Brillante Virtuoso – Ruling on Attempted Maritime Insurance Fraud

October 07: Between 2008 and 2011, nearly 200 vessels were taken by Somali pirates around the Gulf of Aden. The hull market has been exposed to many such claims and the vast majority have been resolved successfully and efficiently (albeit not without some tragic loss of life and considerable distress for the crews). Very few vessels were substantially damaged.

The alleged Somali pirate attack on the Brillante Virtuoso – some 10-12 miles off Aden on the night of 5-6 July 2011 was no such thing.

The original account from owners was that in an attack by Somali pirates, the vessel had been hit by RPGs and caught fire. Later investigations established that an “improvised explosive incendiary device” (IEID) had been detonated in the purifier room, within the vessel’s engine room. There is no reported Somali pirate case involving the detonation of an IEID.

More recently, it was suggested that renegade members of the Yemeni navy or coastguard masqueraded as pirates and speculated that they might be able to ransom the vessel or trade it with Somali pirates. There is no reported case of a Yemeni navy/coastguard pirate attack on a commercial vessel.

The legal dispute which followed owners’ and their mortgagee bank’s claim against war risks underwriters started in 2012 and has occupied more than 20 weeks of court time since then.

On 7 October 2019, the Admiralty Judge and Judge in Charge of the Commercial Court, Mr Justice Teare, handed down his judgment following a trial which lasted some 52 days. This judgment establishes that underwriters’ initial scepticism about the claim and their later allegation of fraud against owners were entirely vindicated.

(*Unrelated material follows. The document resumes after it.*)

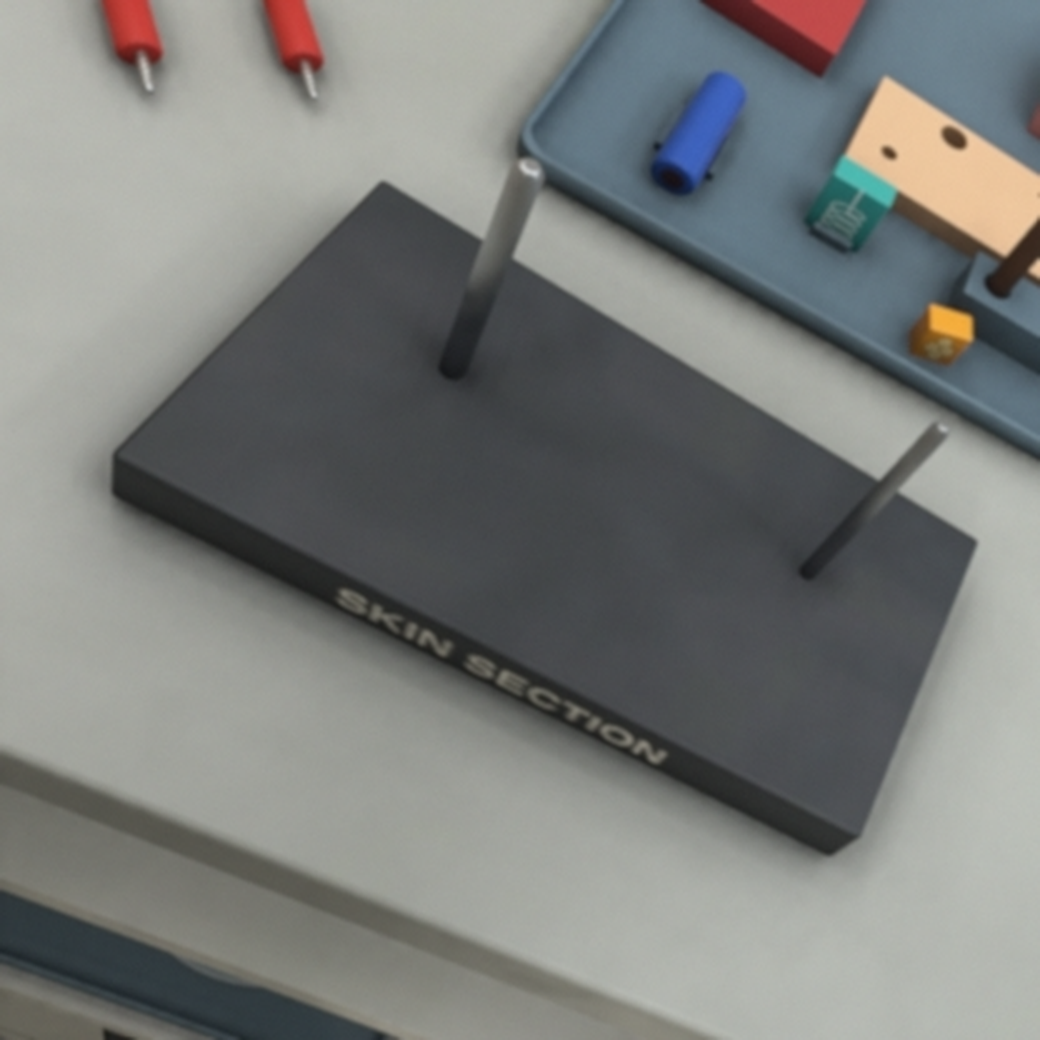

The judge, in a careful and considered judgment, found that the vessel’s beneficial owner, Mr Marios Iliopoulos, was the “instigator of the conspiracy” to destroy the vessel in order to commit insurance fraud. The judge was not “left in any doubt as to [that] conclusion”.

The vessel was insured for US$77 million. An earlier judgment of the Commercial Court had found the vessel to be a CTL on figures, with owners entitled to an additional US$8 million in expenses (some which is still subject to appeal).